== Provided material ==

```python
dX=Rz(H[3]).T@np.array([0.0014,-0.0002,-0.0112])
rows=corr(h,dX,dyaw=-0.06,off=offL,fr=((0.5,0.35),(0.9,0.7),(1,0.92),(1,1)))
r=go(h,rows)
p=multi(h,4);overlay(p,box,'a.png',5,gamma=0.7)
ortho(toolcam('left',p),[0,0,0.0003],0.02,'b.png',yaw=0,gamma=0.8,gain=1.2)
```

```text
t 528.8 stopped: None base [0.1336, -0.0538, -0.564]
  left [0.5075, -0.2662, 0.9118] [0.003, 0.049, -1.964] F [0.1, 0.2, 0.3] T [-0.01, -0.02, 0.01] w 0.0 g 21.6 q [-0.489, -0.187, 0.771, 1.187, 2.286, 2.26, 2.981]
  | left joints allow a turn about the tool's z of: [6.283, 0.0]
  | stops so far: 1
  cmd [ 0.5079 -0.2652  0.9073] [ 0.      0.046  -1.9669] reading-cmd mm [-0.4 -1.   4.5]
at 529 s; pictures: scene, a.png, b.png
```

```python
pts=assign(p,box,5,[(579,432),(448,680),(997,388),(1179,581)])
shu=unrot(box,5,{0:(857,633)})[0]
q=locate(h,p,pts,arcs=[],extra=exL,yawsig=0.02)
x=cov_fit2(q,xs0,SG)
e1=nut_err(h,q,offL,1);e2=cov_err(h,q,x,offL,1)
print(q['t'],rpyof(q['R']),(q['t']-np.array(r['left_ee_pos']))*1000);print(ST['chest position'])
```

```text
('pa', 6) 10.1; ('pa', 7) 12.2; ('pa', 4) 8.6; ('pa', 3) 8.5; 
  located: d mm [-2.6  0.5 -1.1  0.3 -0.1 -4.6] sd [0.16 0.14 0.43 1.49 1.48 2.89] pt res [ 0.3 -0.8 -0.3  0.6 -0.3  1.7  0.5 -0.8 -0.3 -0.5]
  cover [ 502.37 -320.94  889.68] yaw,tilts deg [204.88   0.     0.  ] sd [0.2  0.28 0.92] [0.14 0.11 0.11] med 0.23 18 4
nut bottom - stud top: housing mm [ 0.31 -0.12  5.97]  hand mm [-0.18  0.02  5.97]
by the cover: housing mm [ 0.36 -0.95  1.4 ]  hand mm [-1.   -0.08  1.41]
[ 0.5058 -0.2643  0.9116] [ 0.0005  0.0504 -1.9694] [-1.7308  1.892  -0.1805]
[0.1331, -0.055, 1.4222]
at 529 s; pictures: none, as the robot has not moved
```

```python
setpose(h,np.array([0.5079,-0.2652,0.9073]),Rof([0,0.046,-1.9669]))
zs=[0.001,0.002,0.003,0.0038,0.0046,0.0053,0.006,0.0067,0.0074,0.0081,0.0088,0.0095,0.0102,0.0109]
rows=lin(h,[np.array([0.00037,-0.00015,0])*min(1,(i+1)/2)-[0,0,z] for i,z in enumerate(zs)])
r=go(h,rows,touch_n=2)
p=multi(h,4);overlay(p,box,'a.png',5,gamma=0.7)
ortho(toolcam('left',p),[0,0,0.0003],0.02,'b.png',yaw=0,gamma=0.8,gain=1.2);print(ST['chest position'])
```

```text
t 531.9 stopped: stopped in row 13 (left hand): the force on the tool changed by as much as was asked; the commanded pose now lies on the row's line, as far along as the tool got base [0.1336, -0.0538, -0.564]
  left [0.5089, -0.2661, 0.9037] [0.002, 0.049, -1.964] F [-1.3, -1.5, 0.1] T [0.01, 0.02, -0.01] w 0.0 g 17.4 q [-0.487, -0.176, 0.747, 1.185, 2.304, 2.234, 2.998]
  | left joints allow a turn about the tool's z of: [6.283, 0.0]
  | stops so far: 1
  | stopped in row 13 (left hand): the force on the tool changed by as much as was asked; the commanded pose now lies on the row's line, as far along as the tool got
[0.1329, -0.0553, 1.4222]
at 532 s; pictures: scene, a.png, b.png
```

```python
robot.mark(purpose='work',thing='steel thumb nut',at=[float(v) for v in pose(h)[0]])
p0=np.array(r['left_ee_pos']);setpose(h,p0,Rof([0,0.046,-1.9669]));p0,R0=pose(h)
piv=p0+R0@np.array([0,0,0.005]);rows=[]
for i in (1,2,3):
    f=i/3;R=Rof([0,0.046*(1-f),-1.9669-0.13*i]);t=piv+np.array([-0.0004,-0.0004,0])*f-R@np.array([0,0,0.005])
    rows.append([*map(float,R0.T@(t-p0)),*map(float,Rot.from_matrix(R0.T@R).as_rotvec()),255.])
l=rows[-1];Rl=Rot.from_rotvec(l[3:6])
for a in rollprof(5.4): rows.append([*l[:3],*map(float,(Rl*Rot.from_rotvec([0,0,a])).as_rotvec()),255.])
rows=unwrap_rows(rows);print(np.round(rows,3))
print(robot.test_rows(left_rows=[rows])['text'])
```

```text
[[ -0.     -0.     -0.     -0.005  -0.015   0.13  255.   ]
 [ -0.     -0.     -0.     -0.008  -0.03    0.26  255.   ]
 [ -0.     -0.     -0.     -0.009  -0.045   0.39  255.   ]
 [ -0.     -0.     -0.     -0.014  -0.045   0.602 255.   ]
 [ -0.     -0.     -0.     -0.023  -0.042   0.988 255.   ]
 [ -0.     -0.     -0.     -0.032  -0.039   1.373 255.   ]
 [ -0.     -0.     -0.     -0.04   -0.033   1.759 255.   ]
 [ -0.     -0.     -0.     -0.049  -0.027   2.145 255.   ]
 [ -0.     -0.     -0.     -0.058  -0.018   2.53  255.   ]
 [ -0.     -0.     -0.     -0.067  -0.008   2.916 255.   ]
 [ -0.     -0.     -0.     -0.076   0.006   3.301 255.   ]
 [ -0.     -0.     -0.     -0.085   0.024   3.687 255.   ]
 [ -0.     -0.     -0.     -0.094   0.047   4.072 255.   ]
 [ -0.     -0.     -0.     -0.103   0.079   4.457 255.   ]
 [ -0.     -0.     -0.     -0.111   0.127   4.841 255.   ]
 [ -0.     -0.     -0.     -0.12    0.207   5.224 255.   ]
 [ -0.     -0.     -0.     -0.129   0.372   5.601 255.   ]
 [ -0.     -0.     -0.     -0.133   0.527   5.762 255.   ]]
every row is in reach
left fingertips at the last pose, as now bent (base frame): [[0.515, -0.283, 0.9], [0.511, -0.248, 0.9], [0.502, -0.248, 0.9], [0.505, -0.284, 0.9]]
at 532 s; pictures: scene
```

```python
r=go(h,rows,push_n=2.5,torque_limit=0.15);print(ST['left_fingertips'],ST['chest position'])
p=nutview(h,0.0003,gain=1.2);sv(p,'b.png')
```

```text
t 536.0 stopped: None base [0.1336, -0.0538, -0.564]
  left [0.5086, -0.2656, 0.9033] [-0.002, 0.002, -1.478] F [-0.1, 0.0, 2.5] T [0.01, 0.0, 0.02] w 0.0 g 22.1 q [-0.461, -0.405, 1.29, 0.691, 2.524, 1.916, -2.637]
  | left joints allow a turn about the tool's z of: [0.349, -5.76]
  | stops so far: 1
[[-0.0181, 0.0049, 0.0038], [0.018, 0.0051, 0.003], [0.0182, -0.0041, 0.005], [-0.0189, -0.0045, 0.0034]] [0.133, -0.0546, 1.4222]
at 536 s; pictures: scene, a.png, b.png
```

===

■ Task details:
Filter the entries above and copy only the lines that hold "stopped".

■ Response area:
t 528.8 stopped: None base [0.1336, -0.0538, -0.564]
t 531.9 stopped: stopped in row 13 (left hand): the force on the tool changed by as much as was asked; the commanded pose now lies on the row's line, as far along as the tool got base [0.1336, -0.0538, -0.564]
  | stopped in row 13 (left hand): the force on the tool changed by as much as was asked; the commanded pose now lies on the row's line, as far along as the tool got
t 536.0 stopped: None base [0.1336, -0.0538, -0.564]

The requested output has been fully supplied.